I’m sure you’re thinking at this point, “Where’s the comfort part of this? All you’ve talked about is how people will suffer.” The comfort part is coming. It absolutely must be established first that we are guaranteed to suffer some in life. It must also be established that there is no equal distribution of suffering amongst people in the world. While I put this article together, people are dying, starving, and hurting. I have suffered in life, both physically and emotionally. They are guarantees; the only variable is how much is bestowed upon whom. Job 21:23-24 says, “Some people die in the prime of life, with everything going for them—fat and sassy. Others die bitter and bereft, never getting a taste of happiness.” Once we understand that nothing is guaranteed in life, it becomes a bit easier to accept life as it is. I’ve seen cases where babies were still-born and cases where people lived to be nearly 100 years old. My great-grandfather lived to be 99 years and 11 months old (I guess the idea of being 100 just didn’t suit him). I’ve had money and not had money. I’ve been healthy and been sick. I’ve loved and lost family and friends. So have we all.

In his sickness, Job could have easily lost faith in God and blamed him for his suffering. Job 2:7—10 said:

“Job was ulcers and scabs from head to foot.
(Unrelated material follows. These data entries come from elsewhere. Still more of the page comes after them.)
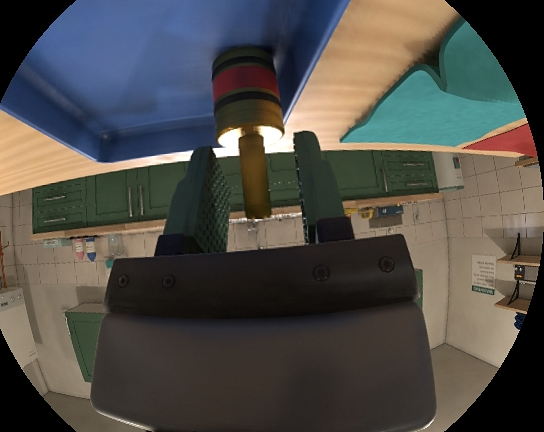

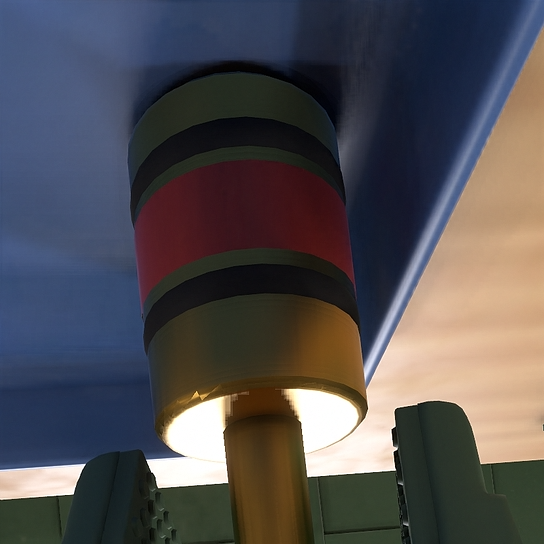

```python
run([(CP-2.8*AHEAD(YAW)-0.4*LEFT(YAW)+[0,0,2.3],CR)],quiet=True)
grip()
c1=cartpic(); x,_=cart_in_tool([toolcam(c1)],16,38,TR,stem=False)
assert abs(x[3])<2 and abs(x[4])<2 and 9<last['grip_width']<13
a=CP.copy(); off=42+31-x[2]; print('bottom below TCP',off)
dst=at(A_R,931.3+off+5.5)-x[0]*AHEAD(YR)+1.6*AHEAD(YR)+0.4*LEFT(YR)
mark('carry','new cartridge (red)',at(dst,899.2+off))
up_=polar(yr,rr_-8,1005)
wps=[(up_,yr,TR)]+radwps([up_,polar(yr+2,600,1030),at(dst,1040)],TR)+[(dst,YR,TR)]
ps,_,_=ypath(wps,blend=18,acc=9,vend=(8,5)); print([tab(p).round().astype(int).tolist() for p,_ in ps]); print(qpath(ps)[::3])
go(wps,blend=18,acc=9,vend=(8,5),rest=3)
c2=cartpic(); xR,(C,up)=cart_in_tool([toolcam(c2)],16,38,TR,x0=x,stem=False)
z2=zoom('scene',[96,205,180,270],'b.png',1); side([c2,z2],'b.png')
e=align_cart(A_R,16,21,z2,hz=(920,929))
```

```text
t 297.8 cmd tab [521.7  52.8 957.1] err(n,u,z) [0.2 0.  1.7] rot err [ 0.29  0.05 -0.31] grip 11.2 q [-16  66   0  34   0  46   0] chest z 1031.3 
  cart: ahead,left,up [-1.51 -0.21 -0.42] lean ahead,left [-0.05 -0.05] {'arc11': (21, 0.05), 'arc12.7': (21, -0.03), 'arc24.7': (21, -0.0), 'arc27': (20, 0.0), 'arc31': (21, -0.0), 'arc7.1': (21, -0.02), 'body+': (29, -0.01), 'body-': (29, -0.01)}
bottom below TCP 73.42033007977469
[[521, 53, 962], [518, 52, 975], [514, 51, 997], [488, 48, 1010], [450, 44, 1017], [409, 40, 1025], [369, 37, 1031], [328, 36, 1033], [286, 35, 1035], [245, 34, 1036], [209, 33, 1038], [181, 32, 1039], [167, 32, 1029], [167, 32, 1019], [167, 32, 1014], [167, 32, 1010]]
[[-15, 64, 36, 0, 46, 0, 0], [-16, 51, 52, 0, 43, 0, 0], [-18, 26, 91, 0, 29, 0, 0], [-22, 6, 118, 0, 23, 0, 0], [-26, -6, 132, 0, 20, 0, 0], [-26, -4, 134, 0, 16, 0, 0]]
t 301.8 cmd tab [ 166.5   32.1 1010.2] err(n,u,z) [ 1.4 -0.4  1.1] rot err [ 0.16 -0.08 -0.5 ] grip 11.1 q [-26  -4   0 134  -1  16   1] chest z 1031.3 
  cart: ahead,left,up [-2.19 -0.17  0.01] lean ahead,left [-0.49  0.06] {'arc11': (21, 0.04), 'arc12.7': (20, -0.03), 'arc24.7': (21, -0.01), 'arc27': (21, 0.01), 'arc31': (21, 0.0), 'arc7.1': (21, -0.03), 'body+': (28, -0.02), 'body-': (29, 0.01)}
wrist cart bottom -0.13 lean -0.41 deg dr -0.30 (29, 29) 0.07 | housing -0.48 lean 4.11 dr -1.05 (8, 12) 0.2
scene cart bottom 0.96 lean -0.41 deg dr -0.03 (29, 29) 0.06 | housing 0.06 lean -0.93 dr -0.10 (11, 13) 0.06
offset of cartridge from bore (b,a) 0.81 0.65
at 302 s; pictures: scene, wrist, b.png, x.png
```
They itched and oozed so badly that he took a piece of broken pottery to scrape himself, then went and sat on a trash heap, among the ashes. His wife said, ‘Still holding on to your precious integrity, are you? Curse God and be done with it!’ He told her, ‘You’re talking like an empty-headed fool. We take the good days from God—why not also the bad days?’ Not once through all this did Job sin. He said nothing against God.”

This is tremendously important to understand. We will all be sick someday. We will all die someday. We will all lose someone we love someday. Job was sick almost beyond comprehension, and he still maintained his faith in God. He went on to ask many questions of God as to why he had suffered so much, and they were later answered by God, who accepted Job as a believer. God told Job to trust in his plan for the universe and for everyone and everything in it, and Job did, and went on to live a rewarding life filled with a beautiful family.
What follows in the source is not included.